Protein content of blood-derived extracellular vesicles: An approach to the pathophysiology of cerebral hemorrhage.

Abstract

Introduction: Extracellular vesicles (EVs) participate in cell-to-cell paracrine signaling and can be biomarkers of the pathophysiological processes underlying disease. In intracerebral hemorrhage, the study of the number and molecular content of circulating EVs may help elucidate the biological mechanisms involved in damage and repair, contributing valuable information to the identification of new therapeutic targets. Methods: The objective of this study was to describe the number and protein content of blood-derived EVs following an intracerebral hemorrhage (ICH). For this purpose, an experimental ICH was induced in the striatum of Sprague-Dawley rats and EVs were isolated and characterized from blood at baseline, 24 h and 28 days. The protein content in the EVs was analyzed by mass spectrometric data-dependent acquisition; protein quantification was obtained by sequential window acquisition of all theoretical mass spectra data and compared at pre-defined time points.
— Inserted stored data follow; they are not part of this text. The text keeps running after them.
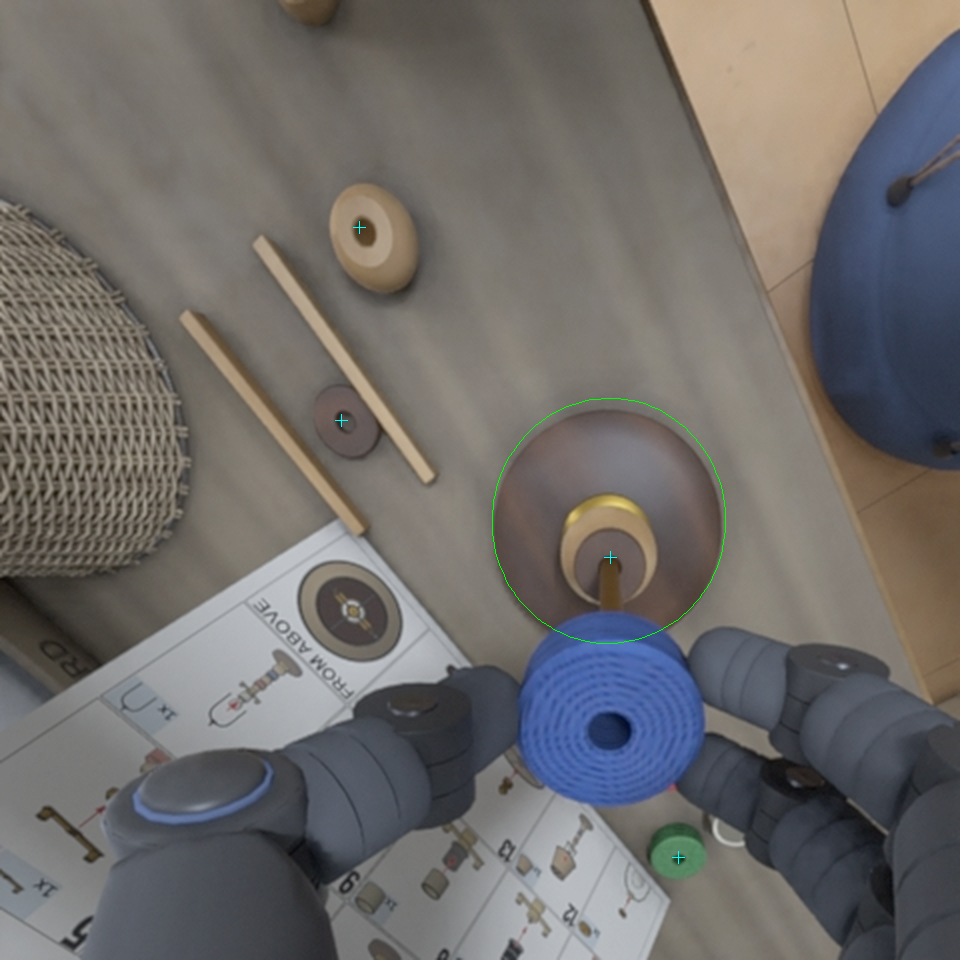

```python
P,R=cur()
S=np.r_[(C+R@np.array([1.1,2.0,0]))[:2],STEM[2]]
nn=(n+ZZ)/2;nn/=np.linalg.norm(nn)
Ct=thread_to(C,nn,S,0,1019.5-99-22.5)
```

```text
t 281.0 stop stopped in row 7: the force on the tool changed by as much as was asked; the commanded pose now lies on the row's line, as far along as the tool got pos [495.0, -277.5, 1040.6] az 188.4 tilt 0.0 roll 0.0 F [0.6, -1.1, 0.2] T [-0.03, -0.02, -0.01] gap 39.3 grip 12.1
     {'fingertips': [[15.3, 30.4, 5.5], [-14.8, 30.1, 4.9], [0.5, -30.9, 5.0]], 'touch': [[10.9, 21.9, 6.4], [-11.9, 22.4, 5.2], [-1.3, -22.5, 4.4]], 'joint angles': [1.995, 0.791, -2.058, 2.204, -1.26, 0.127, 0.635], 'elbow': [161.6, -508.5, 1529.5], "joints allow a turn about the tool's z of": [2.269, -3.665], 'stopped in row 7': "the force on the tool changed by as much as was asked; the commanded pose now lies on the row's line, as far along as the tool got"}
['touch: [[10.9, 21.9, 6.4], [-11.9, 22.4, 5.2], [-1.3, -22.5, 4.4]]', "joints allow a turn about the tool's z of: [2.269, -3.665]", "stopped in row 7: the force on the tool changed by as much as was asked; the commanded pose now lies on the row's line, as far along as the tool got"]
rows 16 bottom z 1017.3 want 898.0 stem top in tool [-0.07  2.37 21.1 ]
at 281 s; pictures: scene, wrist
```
Results: Although no differences were found in the number of EVs, the proteomic study revealed that proteins related to the response to cellular damage such as deubiquitination, regulation of MAP kinase activity (UCHL1) and signal transduction (NDGR3), were up-expressed at 24 h compared to baseline; and that at 28 days, the protein expression profile was characterized by a higher content of the proteins involved in healing and repair processes such as cytoskeleton organization and response to growth factors (COR1B) and the regulation of autophagy (PI42B). Discussion: The protein content of circulating EVs at different time points following an ICH may reflect evolutionary changes in the pathophysiology of the disease.